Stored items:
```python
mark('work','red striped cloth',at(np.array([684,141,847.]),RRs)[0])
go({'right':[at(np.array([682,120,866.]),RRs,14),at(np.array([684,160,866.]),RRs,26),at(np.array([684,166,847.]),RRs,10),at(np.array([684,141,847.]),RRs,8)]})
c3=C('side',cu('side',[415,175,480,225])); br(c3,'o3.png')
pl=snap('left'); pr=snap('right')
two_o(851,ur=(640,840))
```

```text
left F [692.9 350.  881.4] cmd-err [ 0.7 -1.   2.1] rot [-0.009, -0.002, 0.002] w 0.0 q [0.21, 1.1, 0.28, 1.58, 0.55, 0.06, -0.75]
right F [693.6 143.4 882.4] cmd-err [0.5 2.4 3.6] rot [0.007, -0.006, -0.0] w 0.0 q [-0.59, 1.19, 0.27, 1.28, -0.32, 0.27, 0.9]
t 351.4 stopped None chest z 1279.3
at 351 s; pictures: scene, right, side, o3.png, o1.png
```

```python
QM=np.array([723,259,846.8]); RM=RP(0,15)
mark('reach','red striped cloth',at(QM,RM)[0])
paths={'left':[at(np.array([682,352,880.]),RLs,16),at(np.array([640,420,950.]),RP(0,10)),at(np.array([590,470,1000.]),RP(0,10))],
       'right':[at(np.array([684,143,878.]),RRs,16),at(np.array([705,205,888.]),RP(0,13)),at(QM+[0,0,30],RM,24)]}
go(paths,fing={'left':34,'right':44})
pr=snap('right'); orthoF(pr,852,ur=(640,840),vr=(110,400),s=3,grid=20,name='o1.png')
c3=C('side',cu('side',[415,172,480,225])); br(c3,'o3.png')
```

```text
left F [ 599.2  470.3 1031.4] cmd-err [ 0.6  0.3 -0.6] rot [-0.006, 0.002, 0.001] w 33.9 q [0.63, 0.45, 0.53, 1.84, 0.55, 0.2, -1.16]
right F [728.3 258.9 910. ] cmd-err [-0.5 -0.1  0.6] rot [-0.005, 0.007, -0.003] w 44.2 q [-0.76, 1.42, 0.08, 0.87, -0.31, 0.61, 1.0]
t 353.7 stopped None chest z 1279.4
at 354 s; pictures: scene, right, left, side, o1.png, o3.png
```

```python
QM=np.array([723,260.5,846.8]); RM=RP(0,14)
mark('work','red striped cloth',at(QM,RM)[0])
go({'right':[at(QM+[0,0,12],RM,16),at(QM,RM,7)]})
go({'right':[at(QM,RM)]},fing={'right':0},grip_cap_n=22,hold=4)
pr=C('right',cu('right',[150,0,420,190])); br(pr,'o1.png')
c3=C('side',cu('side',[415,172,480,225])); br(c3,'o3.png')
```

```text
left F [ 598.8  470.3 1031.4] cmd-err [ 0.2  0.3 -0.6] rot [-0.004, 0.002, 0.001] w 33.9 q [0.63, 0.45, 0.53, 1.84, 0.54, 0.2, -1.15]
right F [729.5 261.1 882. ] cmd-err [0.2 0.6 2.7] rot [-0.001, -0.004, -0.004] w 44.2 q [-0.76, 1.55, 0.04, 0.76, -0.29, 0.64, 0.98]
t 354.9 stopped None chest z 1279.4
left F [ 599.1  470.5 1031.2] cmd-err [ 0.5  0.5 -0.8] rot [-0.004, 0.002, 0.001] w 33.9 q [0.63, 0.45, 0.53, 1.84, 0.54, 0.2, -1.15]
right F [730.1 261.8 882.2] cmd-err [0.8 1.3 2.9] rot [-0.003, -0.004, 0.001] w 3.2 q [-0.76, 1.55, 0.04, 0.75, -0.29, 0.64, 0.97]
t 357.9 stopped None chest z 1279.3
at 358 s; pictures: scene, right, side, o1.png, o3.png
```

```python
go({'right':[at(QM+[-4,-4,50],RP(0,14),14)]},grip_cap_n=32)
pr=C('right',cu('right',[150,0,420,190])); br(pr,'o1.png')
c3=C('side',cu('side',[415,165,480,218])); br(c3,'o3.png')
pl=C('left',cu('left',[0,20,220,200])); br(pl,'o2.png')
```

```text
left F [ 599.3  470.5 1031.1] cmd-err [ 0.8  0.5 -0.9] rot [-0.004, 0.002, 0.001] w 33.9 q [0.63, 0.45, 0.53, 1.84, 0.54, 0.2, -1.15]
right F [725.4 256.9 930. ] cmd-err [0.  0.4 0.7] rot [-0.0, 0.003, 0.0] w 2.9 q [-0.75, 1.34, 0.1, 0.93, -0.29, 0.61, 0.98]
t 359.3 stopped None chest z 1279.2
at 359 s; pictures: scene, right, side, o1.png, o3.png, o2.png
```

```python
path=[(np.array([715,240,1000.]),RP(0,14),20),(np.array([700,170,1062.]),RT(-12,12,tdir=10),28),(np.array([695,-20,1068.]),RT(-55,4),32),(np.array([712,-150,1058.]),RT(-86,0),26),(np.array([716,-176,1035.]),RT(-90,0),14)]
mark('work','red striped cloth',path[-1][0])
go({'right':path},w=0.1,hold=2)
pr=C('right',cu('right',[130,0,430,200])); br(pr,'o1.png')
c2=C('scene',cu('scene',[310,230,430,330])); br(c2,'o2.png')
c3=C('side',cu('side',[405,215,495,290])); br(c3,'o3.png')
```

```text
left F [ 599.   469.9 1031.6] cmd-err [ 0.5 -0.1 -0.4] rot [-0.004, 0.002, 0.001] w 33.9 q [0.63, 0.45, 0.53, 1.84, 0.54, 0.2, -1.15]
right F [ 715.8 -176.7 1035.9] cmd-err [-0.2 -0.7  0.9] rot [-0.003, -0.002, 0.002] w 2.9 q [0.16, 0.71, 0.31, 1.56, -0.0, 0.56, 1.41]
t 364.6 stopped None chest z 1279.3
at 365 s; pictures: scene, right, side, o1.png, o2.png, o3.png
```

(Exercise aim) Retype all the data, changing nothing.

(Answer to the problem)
```python
mark('work','red striped cloth',at(np.array([684,141,847.]),RRs)[0])
go({'right':[at(np.array([682,120,866.]),RRs,14),at(np.array([684,160,866.]),RRs,26),at(np.array([684,166,847.]),RRs,10),at(np.array([684,141,847.]),RRs,8)]})
c3=C('side',cu('side',[415,175,480,225])); br(c3,'o3.png')
pl=snap('left'); pr=snap('right')
two_o(851,ur=(640,840))
```

```text
left F [692.9 350.  881.4] cmd-err [ 0.7 -1.   2.1] rot [-0.009, -0.002, 0.002] w 0.0 q [0.21, 1.1, 0.28, 1.58, 0.55, 0.06, -0.75]
right F [693.6 143.4 882.4] cmd-err [0.5 2.4 3.6] rot [0.007, -0.006, -0.0] w 0.0 q [-0.59, 1.19, 0.27, 1.28, -0.32, 0.27, 0.9]
t 351.4 stopped None chest z 1279.3
at 351 s; pictures: scene, right, side, o3.png, o1.png
```

```python
QM=np.array([723,259,846.8]); RM=RP(0,15)
mark('reach','red striped cloth',at(QM,RM)[0])
paths={'left':[at(np.array([682,352,880.]),RLs,16),at(np.array([640,420,950.]),RP(0,10)),at(np.array([590,470,1000.]),RP(0,10))],
       'right':[at(np.array([684,143,878.]),RRs,16),at(np.array([705,205,888.]),RP(0,13)),at(QM+[0,0,30],RM,24)]}
go(paths,fing={'left':34,'right':44})
pr=snap('right'); orthoF(pr,852,ur=(640,840),vr=(110,400),s=3,grid=20,name='o1.png')
c3=C('side',cu('side',[415,172,480,225])); br(c3,'o3.png')
```

```text
left F [ 599.2  470.3 1031.4] cmd-err [ 0.6  0.3 -0.6] rot [-0.006, 0.002, 0.001] w 33.9 q [0.63, 0.45, 0.53, 1.84, 0.55, 0.2, -1.16]
right F [728.3 258.9 910. ] cmd-err [-0.5 -0.1  0.6] rot [-0.005, 0.007, -0.003] w 44.2 q [-0.76, 1.42, 0.08, 0.87, -0.31, 0.61, 1.0]
t 353.7 stopped None chest z 1279.4
at 354 s; pictures: scene, right, left, side, o1.png, o3.png
```

```python
QM=np.array([723,260.5,846.8]); RM=RP(0,14)
mark('work','red striped cloth',at(QM,RM)[0])
go({'right':[at(QM+[0,0,12],RM,16),at(QM,RM,7)]})
go({'right':[at(QM,RM)]},fing={'right':0},grip_cap_n=22,hold=4)
pr=C('right',cu('right',[150,0,420,190])); br(pr,'o1.png')
c3=C('side',cu('side',[415,172,480,225])); br(c3,'o3.png')
```

```text
left F [ 598.8  470.3 1031.4] cmd-err [ 0.2  0.3 -0.6] rot [-0.004, 0.002, 0.001] w 33.9 q [0.63, 0.45, 0.53, 1.84, 0.54, 0.2, -1.15]
right F [729.5 261.1 882. ] cmd-err [0.2 0.6 2.7] rot [-0.001, -0.004, -0.004] w 44.2 q [-0.76, 1.55, 0.04, 0.76, -0.29, 0.64, 0.98]
t 354.9 stopped None chest z 1279.4
left F [ 599.1  470.5 1031.2] cmd-err [ 0.5  0.5 -0.8] rot [-0.004, 0.002, 0.001] w 33.9 q [0.63, 0.45, 0.53, 1.84, 0.54, 0.2, -1.15]
right F [730.1 261.8 882.2] cmd-err [0.8 1.3 2.9] rot [-0.003, -0.004, 0.001] w 3.2 q [-0.76, 1.55, 0.04, 0.75, -0.29, 0.64, 0.97]
t 357.9 stopped None chest z 1279.3
at 358 s; pictures: scene, right, side, o1.png, o3.png
```

```python
go({'right':[at(QM+[-4,-4,50],RP(0,14),14)]},grip_cap_n=32)
pr=C('right',cu('right',[150,0,420,190])); br(pr,'o1.png')
c3=C('side',cu('side',[415,165,480,218])); br(c3,'o3.png')
pl=C('left',cu('left',[0,20,220,200])); br(pl,'o2.png')
```

```text
left F [ 599.3  470.5 1031.1] cmd-err [ 0.8  0.5 -0.9] rot [-0.004, 0.002, 0.001] w 33.9 q [0.63, 0.45, 0.53, 1.84, 0.54, 0.2, -1.15]
right F [725.4 256.9 930. ] cmd-err [0.  0.4 0.7] rot [-0.0, 0.003, 0.0] w 2.9 q [-0.75, 1.34, 0.1, 0.93, -0.29, 0.61, 0.98]
t 359.3 stopped None chest z 1279.2
at 359 s; pictures: scene, right, side, o1.png, o3.png, o2.png
```

```python
path=[(np.array([715,240,1000.]),RP(0,14),20),(np.array([700,170,1062.]),RT(-12,12,tdir=10),28),(np.array([695,-20,1068.]),RT(-55,4),32),(np.array([712,-150,1058.]),RT(-86,0),26),(np.array([716,-176,1035.]),RT(-90,0),14)]
mark('work','red striped cloth',path[-1][0])
go({'right':path},w=0.1,hold=2)
pr=C('right',cu('right',[130,0,430,200])); br(pr,'o1.png')
c2=C('scene',cu('scene',[310,230,430,330])); br(c2,'o2.png')
c3=C('side',cu('side',[405,215,495,290])); br(c3,'o3.png')
```

```text
left F [ 599.   469.9 1031.6] cmd-err [ 0.5 -0.1 -0.4] rot [-0.004, 0.002, 0.001] w 33.9 q [0.63, 0.45, 0.53, 1.84, 0.54, 0.2, -1.15]
right F [ 715.8 -176.7 1035.9] cmd-err [-0.2 -0.7  0.9] rot [-0.003, -0.002, 0.002] w 2.9 q [0.16, 0.71, 0.31, 1.56, -0.0, 0.56, 1.41]
t 364.6 stopped None chest z 1279.3
at 365 s; pictures: scene, right, side, o1.png, o2.png, o3.png
```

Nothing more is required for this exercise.